Die Aktion erschien von Anfang an als schmerzhafter Spagat: So waren begleitend zur ganzseitigen AfD-Anzeige, abgedruckt in der "Frankfurter Rundschau" (FR) vom 26. Januar, gleich zwei Distanzierungen zu lesen. Einmal hielt die Redaktion neben der Anzeige dagegen, sie arbeite strikt getrennt vom Verlag, der für die Auswahl der Werbeinhalte zuständig ist. Aber auch beim Verlag selbst schien die Begeisterung verhalten. Die Veröffentlichung der Anzeige, so eine Anmerkung direkt unter dieser, sei als "Teil der geltenden Meinungsfreiheit" aufzufassen und "eine kritische Bewertung der Inhalte steht allen Lesern zu."

Zwei Tage darauf meldete sich Max Rempel, Geschäftsführer der FR, in der Zeitung in einem Beitrag in eigener Sache zu Wort. Die Anzeige habe in der Leserschaft und in der Redaktion für großen Ärger gesorgt, was nur verständlich sei, setze sich die Zeitung doch für "eine klare linksliberale Haltung und gegen jegliche Form von Diskriminierung ein." Dementsprechend kritisch falle die Berichterstattung über die AfD aus. Die Veröffentlichung der Werbung sei ein Fehler, für den er um Entschuldigung bittet. "Ich habe entschieden, dass es künftig keine Anzeigen der AfD mehr in der in der Frankfurter Rundschau geben wird." In Konsequenz und Deutlichkeit ist das erfreulich. Fragt sich nur, warum die Werbung überhaupt in der Zeitung landet, wenn der Ärger programmiert war?

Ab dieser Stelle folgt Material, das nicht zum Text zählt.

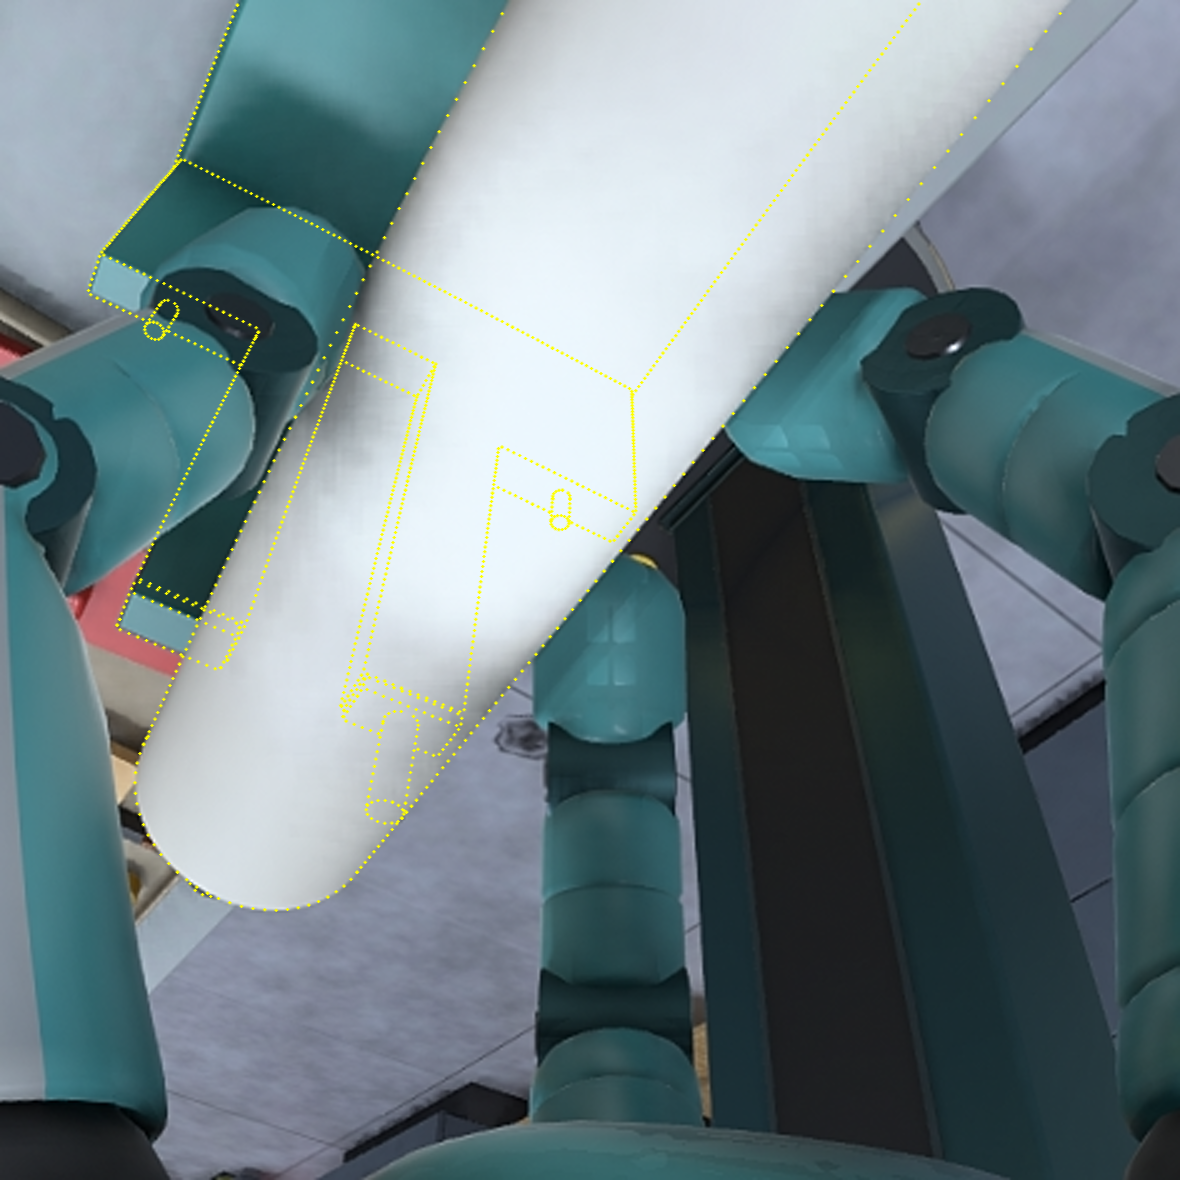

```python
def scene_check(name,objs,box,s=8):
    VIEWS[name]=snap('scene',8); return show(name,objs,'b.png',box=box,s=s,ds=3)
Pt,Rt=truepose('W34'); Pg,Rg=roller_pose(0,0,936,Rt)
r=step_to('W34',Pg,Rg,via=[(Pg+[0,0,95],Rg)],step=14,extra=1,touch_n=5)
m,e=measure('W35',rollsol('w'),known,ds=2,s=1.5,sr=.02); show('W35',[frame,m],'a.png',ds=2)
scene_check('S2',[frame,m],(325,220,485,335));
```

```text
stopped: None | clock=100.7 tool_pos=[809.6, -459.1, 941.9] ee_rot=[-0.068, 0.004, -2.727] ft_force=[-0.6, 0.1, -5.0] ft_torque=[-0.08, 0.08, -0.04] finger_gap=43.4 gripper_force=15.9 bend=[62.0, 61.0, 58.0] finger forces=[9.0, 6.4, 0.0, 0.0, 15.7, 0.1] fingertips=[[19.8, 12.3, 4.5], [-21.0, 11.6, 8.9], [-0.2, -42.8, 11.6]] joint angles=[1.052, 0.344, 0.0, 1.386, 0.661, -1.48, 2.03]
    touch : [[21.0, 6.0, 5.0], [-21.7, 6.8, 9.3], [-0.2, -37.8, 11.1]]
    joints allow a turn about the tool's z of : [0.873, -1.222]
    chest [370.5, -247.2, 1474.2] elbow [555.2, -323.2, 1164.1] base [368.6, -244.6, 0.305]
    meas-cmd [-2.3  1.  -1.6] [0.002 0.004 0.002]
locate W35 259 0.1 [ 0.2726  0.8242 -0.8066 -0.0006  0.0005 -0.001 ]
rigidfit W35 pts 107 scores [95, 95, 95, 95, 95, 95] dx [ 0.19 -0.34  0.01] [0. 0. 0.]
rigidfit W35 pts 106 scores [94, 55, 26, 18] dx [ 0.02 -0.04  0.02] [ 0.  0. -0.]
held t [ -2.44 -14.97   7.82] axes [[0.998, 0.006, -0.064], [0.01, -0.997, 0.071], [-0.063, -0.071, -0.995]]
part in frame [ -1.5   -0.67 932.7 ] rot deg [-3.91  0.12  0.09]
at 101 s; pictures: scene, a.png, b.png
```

Für die Vermarktung der Werbeinhalte der FR ist, nach mehreren Eigentümerwechseln bei der Zeitung, die Rhein Main Media (RMM) verantwortlich. Die scheint erkannt zu haben, wie sich das Profil einer Marke herausarbeiten lässt. Demnach sei die FR eine "Ikone der deutschen Presselandschaft" heißt es auf ihrer Website, "eine streitbare Verfechterin linksliberaler Werte", die es "gegen viele Widerstände bis heute immer wieder geschafft" habe, "ihre Überzeugungen von kritischem Journalismus zu bewahren". Eine Zeitung für Menschen mit Haltung zu sein – offen, neugierig, mutig, kritisch, sozial. Da wäre doch zu vermuten, dass bei so einer Zielgruppe schlecht mit Rechtspopulismus zu punkten ist?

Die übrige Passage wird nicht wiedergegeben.